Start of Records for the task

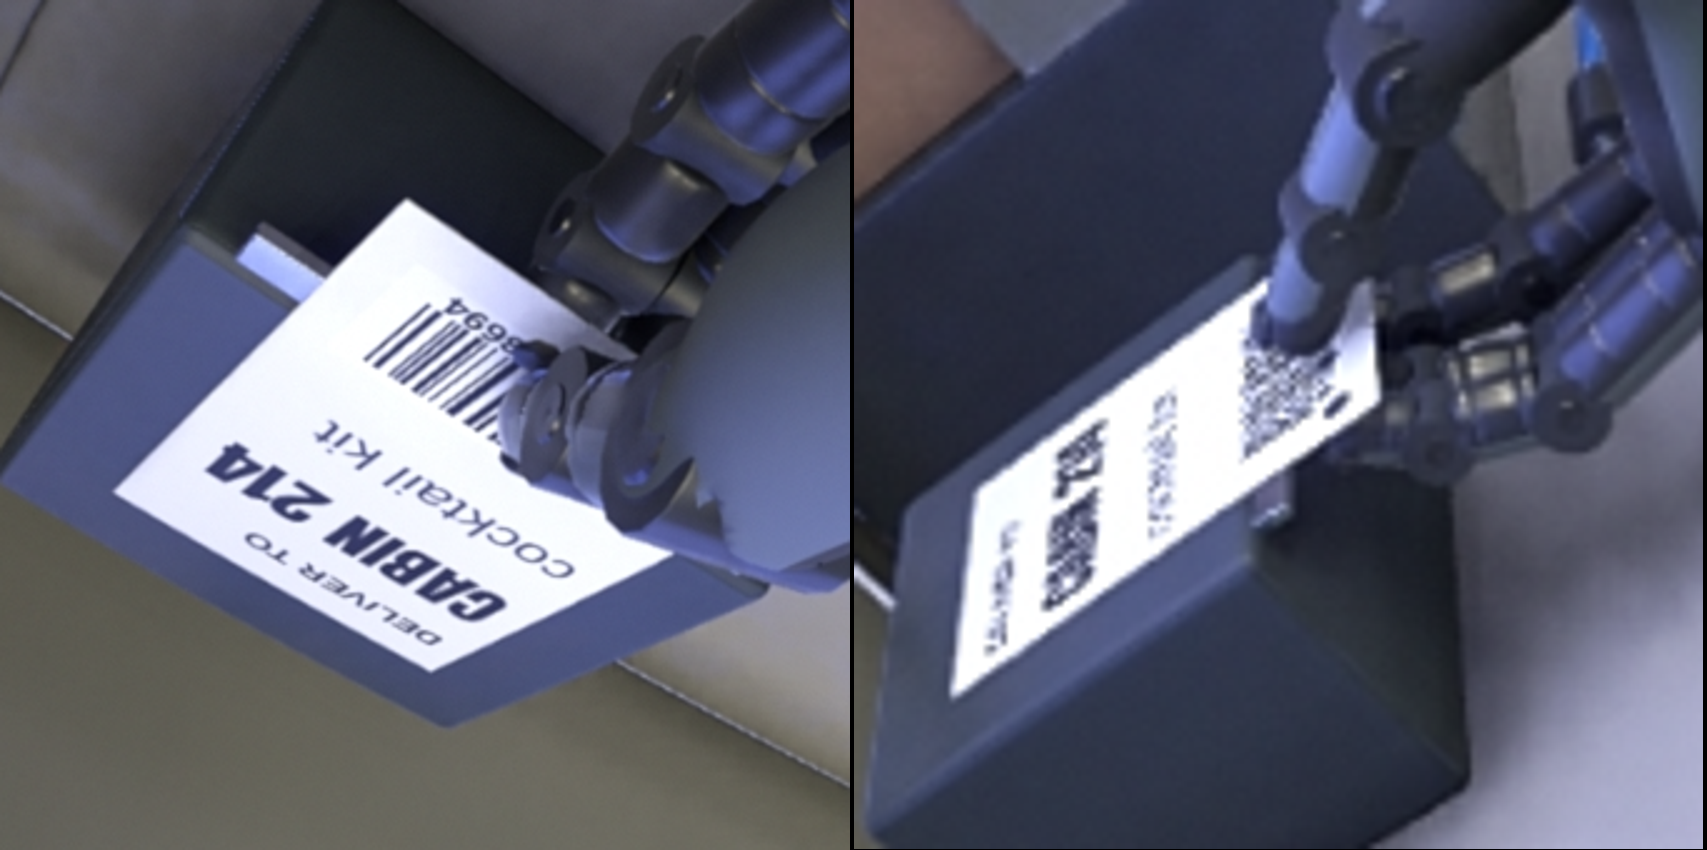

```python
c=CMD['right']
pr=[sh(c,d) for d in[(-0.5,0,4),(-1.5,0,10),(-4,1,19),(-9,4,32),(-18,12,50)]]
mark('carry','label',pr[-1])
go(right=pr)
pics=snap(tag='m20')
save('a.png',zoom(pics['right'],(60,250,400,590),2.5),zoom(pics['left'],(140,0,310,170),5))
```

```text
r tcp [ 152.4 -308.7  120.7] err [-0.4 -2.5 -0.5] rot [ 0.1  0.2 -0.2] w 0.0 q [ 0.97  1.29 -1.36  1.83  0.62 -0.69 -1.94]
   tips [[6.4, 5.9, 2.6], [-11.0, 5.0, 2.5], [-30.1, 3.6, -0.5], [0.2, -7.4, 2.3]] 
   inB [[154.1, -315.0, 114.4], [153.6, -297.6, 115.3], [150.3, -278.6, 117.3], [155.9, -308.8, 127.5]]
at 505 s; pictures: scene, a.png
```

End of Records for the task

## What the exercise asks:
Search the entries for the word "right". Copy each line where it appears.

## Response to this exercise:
c=CMD['right']
go(right=pr)
save('a.png',zoom(pics['right'],(60,250,400,590),2.5),zoom(pics['left'],(140,0,310,170),5))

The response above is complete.